Scrisse Silvio Benco in occasione degli interventi di pulitura delle tele ai quali partecipò lo stesso autore: “Vedete quante novità di visione e di composizione ha portato il giovane Wostry nel tema sacro. Vedete, nella quinta stazione, la figura stupenda del Cireneo, e come essa grandeggia, riempie di se lo spazio; vedete il bel accento drammatico (e pittorico) del paesaggio nell’episodio di Cristo caduto sotto la croce; vedete la magnifica figura orientale della Veronica e l’espressione dolorosa del volto; vedete nella Spogliazione quella bellezza d’accordo tra il rosso vibrato e i delicati gialli e cilestrini; vedete nella scena, pur tante volte dipinta, delle Crocifissione, il ripiegarsi stanco del corpo di Gesù, e quell’efficace quinta vivente e sofferente data dal corpo d’uno dei ladroni e dalla figura inginocchiata della Maddalena, e in fondo gli impasti rari e delicati di toni sul petto che s’intravede, dell’altro ladrone; vedete infine, nella Deposizione, l’effetto assolutamente nuovo tratto dall’aver tutto chiuso il corpo di Cristo nel lenzuolo funebre, che biancica con ombre azzurrastre nelle tenebre rotte appena da una debole face” (“Il Piccolo”, 2 aprile 1941).

La vocazione di Wostry nei confronti dell’arte sacra fu l’unica costante, in verità, di una lunga vita artistica (lavorò sessant’anni!) caratterizzata da molte variabili alterne: fu verista, baroccheggiante, orientalista, impressionista, preraffaellita, pittore storico e ... opportunista!

Se non le correnti e le mode, inseguì spesso, senza vergogna, i gusti degli acquirenti.

Faccio il piacere di coloro che si improvvisano raccoglitori” era solito dire, e nella sua Storia…(p. 251) ricordò che i suoi lavori gli procurarono un guadagno straordinario che gli permise di far fronte ai bisogni della vita.

Aggiunse: “Alcune ‘imitazioni’ mi furono pagate tre volte i miei originali che avrei volentieri ricomperato” (Storia… p.247); non c’è da stupirsi, dunque, della sua sincerità, della sfrontatezza, dell’intraprendenza, ma anche del desiderio che ebbe di sentirsi e voler apparire ‘artista’, nella concezione e nel significato rinascimentale del termine.

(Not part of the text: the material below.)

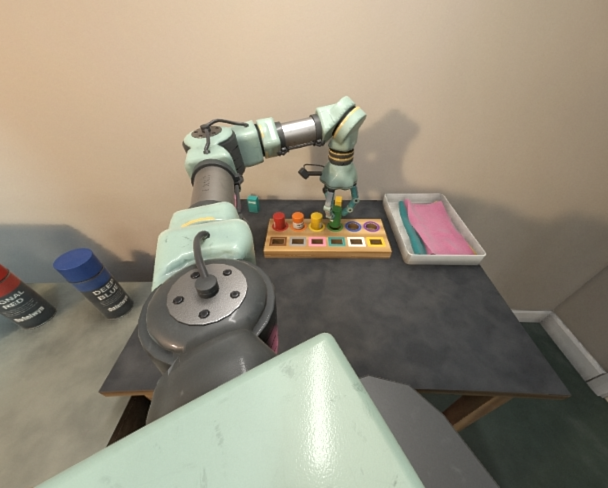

Non di rado riaffiorò in Wostry una vena narcisistica: ben ‘pubblicizzata’ anche dai suoi numerosi autoritratti, contribuì a creare attorno alla sua persona, una kafkiana ragnatela di cristallo.

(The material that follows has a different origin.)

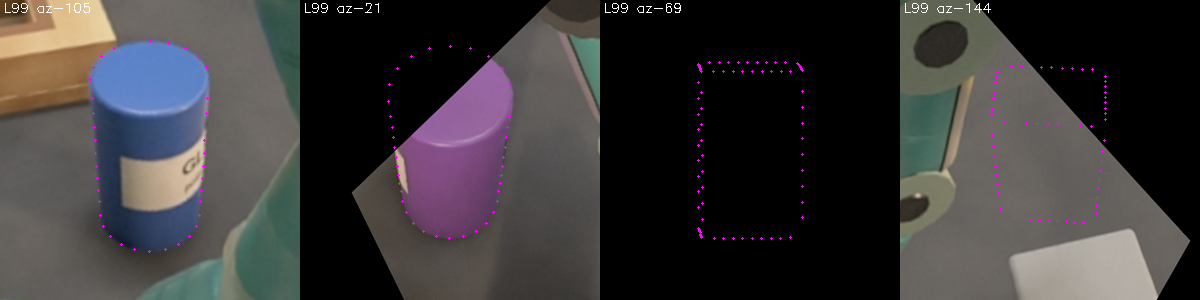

“Logorata” dal tempo e féssa dalle invidie d’alcuni colleghi che si ritennero più moderni di quanto lo fosse lui nella metà degli anni Venti, si rivelò fragilissima e si frantumò, ma le sue ‘schegge’ persistenti, ineliminabili, mai consentirono di ridurla in polvere.

Soltanto il recente lavoro di ricerca ha messo in luce, tuttavia, alcuni aspetti meno noti della sua attività iniziale e gli stretti contatti che ebbe con Umberto Veruda.

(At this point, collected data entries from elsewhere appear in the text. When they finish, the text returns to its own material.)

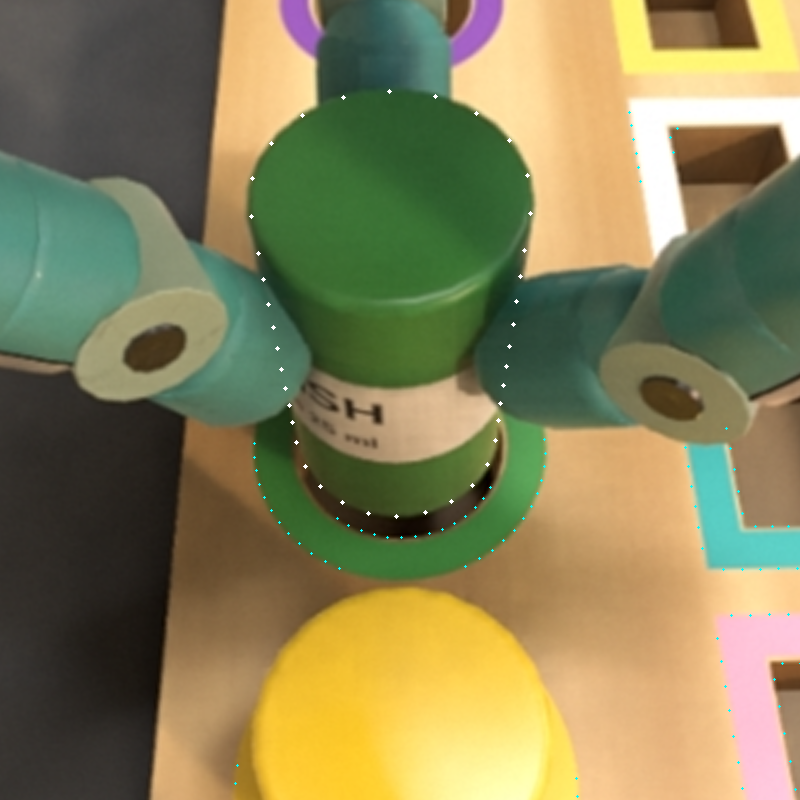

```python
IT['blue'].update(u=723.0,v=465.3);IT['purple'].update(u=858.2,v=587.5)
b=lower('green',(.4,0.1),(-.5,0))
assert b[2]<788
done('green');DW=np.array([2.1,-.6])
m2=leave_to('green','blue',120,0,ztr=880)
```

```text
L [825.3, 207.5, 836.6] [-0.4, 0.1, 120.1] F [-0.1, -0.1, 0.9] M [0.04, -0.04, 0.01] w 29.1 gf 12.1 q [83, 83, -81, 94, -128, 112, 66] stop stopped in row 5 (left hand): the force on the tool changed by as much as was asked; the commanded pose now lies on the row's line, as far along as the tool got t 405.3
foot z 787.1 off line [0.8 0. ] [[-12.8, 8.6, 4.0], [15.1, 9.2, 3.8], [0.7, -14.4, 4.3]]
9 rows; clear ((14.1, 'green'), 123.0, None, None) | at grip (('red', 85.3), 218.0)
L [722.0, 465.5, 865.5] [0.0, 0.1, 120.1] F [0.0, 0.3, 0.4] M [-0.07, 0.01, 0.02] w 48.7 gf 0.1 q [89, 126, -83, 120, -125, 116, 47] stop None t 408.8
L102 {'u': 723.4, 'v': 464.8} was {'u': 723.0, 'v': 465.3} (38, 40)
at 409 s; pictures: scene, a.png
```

“L’Indipendente” del 4 giugno 1888 riporta: “Da ieri, la magnifica sala del nostro Circolo Artistico ha un nuovo ornamento che la rende più caratteristica. Nello spazio riservato alla scuola del nudo, sono esposte in giro alle pareti le caricature de’ suoi fondatori: una galleria delle meglio riuscite, che probabilmente sarà completata. Il giovane e fervido ingegno di Wostry e Veruda vi si rivela in tutta la sua balda e felice disinvoltura.”

Cinque anni più tardi lo stesso giornale (1 aprile 1893), pubblicò l’articolo Una bizzarria artistica nel quale si scopre la collaborazione totale dei due artisti che dipinsero uno accanto all’altro, a quattro mani.

Così si legge: “Già nello scorso inverno era corsa voce nei nostri circoli che il Veruda e il Wostry, presi da un balzano capriccio, si fossero posti a lavorare assieme intorno alla stessa tela: molti non credevano, altri gridavano alla fantasia di stagione (s’era di carnovale), altri, infine, considerando non a torto le essenziali differenze dei due vigorosi talenti pensavano ne verrebbe cosa così sproporzionata ed informe che gli stessi autori l’avrebbero distrutta prima di finirla. Invece non fu così: il quadro ha ricevuto l’ultimo tocco e fu coraggiosamente esposto nel solito tempietto di via Ponterosso [Schollian].”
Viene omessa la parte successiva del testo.